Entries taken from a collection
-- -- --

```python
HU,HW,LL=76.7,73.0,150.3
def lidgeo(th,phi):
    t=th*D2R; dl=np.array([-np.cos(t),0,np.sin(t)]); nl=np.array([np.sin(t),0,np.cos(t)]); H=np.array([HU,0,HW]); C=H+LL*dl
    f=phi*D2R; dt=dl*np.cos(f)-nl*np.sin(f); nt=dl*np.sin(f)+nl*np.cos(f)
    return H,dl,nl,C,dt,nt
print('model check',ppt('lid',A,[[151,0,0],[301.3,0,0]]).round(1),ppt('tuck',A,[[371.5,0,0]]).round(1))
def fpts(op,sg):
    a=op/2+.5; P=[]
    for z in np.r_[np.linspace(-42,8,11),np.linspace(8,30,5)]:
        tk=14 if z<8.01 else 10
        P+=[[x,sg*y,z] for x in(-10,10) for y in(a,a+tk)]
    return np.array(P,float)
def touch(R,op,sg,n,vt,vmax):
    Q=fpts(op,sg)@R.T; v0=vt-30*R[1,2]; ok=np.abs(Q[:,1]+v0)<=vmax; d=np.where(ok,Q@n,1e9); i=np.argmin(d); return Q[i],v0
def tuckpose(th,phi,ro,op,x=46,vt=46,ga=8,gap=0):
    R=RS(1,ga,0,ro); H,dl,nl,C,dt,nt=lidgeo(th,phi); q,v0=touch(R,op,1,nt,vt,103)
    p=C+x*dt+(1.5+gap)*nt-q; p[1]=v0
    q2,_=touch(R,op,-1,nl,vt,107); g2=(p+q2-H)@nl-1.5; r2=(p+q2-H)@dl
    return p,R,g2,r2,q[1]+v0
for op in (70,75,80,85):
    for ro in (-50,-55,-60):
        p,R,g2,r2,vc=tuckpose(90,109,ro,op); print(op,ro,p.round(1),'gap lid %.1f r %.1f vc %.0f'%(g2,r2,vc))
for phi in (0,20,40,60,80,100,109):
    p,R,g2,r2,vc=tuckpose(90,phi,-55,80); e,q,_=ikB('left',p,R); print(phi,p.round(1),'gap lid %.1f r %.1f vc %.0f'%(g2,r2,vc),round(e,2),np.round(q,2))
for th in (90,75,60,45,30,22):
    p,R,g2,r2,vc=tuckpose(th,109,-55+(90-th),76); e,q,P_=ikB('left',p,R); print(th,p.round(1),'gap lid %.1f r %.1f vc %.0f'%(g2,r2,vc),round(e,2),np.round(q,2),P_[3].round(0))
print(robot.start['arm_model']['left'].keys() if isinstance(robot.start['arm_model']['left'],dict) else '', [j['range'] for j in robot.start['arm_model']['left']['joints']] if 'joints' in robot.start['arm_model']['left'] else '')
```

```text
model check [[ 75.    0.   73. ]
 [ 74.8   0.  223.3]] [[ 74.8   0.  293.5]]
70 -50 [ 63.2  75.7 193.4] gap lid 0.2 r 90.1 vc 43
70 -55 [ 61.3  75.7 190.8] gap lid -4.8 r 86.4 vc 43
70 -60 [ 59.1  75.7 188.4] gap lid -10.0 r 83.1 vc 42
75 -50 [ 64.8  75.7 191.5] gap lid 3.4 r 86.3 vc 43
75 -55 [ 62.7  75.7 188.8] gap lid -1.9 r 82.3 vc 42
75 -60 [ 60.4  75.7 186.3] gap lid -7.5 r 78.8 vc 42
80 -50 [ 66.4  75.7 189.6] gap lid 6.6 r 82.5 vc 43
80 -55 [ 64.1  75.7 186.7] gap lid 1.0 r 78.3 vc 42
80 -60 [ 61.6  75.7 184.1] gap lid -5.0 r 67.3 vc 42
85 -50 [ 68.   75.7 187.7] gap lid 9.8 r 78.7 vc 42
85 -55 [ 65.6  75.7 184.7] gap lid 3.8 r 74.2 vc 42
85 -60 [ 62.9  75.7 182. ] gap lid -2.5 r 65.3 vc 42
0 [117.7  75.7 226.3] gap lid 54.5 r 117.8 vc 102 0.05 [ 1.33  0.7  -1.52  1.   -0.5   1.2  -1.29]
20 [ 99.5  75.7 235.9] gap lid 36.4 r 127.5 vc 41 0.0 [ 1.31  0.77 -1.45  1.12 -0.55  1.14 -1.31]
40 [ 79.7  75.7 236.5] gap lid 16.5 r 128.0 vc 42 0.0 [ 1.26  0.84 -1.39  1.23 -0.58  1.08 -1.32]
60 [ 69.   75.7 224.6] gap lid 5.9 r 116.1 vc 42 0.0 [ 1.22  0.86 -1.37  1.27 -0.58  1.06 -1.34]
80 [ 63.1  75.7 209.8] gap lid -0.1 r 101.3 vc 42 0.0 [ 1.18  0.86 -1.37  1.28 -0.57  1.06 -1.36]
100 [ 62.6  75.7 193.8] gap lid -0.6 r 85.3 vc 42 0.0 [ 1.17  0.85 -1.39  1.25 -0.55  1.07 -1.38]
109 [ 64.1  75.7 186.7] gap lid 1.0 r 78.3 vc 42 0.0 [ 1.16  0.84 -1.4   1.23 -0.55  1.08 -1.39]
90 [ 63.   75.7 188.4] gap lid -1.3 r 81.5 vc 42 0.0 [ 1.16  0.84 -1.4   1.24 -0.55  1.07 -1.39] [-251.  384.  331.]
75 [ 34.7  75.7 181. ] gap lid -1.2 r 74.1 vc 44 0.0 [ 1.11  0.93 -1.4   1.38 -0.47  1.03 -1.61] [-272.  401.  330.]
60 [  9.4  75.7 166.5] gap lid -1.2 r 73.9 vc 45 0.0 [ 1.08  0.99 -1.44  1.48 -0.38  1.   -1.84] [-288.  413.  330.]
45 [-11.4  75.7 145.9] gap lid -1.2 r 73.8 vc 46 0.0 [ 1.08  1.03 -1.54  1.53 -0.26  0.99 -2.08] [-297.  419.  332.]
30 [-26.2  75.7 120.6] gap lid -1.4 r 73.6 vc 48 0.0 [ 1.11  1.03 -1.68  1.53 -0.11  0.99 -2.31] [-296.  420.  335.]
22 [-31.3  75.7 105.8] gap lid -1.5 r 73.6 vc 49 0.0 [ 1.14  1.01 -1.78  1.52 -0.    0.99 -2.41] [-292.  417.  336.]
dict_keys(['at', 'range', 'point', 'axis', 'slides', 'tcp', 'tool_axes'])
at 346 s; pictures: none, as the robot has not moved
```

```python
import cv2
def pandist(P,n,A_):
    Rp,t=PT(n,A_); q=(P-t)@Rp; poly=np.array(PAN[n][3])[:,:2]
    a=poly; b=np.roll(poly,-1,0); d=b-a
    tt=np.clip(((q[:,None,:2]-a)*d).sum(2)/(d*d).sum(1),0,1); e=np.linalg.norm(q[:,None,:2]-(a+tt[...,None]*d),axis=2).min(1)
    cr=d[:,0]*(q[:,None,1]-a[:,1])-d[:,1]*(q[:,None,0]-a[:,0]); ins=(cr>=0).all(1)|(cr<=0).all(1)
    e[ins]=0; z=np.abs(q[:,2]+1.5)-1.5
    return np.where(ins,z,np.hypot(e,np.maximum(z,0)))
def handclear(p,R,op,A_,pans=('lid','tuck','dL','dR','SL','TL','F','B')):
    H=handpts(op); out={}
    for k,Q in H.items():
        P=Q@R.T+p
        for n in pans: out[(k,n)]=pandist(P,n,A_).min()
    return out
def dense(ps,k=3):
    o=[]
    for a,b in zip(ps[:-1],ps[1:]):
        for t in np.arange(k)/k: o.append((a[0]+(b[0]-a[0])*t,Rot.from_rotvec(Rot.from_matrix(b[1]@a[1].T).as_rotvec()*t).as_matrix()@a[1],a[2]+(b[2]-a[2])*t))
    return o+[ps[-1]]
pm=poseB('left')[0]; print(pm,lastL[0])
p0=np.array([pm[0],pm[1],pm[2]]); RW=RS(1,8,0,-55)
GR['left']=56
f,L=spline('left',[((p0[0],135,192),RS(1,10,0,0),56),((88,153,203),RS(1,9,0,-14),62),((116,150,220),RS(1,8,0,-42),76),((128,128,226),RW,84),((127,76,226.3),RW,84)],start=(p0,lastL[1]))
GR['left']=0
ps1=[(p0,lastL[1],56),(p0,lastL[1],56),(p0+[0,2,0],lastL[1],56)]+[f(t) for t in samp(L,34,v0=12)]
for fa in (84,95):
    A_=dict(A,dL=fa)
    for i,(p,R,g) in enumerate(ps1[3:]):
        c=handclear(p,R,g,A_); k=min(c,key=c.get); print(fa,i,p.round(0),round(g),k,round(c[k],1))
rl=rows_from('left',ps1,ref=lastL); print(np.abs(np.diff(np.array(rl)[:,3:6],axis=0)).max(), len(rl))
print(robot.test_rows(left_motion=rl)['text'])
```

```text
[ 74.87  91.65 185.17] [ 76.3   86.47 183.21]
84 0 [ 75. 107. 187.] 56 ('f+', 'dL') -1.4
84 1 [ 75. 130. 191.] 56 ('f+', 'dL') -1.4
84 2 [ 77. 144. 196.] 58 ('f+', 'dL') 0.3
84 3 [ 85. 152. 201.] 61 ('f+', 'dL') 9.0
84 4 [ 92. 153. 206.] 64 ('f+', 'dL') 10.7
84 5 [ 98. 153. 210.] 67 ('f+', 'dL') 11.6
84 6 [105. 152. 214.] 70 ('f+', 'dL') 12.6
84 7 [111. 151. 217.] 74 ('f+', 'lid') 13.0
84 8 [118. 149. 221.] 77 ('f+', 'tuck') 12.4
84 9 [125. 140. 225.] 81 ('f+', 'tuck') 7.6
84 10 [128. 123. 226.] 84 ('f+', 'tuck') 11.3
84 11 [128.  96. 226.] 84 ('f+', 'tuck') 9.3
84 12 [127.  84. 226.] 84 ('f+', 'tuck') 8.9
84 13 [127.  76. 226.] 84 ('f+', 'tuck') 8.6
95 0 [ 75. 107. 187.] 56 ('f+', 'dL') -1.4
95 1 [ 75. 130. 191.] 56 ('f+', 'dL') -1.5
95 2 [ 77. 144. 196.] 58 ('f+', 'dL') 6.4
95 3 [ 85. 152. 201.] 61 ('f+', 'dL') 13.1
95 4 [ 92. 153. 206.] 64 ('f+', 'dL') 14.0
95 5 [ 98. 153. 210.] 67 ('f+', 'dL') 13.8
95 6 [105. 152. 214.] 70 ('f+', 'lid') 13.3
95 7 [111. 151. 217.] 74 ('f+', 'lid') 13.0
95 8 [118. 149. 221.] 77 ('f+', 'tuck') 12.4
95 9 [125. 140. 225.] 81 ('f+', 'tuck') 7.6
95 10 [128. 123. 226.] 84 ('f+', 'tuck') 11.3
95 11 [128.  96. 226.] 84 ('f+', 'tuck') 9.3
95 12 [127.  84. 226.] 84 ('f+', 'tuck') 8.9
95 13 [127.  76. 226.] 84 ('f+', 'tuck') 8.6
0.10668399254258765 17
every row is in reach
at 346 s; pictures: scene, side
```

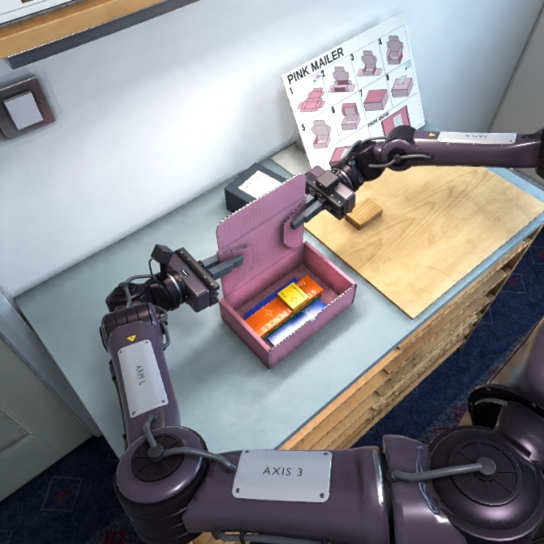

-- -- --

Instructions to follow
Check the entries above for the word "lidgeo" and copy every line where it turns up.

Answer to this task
def lidgeo(th,phi):
    R=RS(1,ga,0,ro); H,dl,nl,C,dt,nt=lidgeo(th,phi); q,v0=touch(R,op,1,nt,vt,103)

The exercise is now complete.